To conclude, research on identity and agency in SLA—and in many related areas of academia— has made tremendous strides in recent years. This work is now having a major impact on subfields of SLA that previously looked at identity in more simplistic or categorical terms. Identity research now goes well beyond issues of ethnic or linguistic affiliation to other social factors, including gender, race, sexuality, transnationalism, and extends to digital or textual identities. Identity categories once seen as relatively monolithic are now being viewed as much more differentiated, variable, and socially and temporally constructed than before (e.g., non-native speaker, refugee, Generation 1.5 learner, heritage-language learner, Japanese female learner, immigrant). With future research combining approaches to identity that include the multiple facets of learners’ languages, lives, and modes of expression, SLA research will be enriched and transformed.

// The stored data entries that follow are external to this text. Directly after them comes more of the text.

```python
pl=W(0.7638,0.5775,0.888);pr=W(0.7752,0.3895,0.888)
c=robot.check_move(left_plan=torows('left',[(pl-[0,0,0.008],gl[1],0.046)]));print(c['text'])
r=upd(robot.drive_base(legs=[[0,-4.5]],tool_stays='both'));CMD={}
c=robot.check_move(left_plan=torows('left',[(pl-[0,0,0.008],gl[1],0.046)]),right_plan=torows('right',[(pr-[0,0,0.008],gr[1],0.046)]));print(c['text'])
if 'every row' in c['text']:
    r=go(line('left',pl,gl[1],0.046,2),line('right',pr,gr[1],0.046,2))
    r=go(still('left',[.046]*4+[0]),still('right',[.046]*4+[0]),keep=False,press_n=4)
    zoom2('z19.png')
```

Finally, as researchers with more intimate knowledge about the symbolic (linguistic, textual, cultural) resources and social/cultural practices, traditions, and linguistic ecologies of different communities of language learners become trained in applied linguistics, our understanding of the creativity and resourcefulness of language users internationally—their symbolic competence—will increase exponentially (see, e.g., Kramsch and Whiteside, 2008).
* I thank Alison Mackey, graduate students at Georgetown University and the University of British Columbia, and anonymous reviewers for their helpful suggestions on an earlier version of this chapter.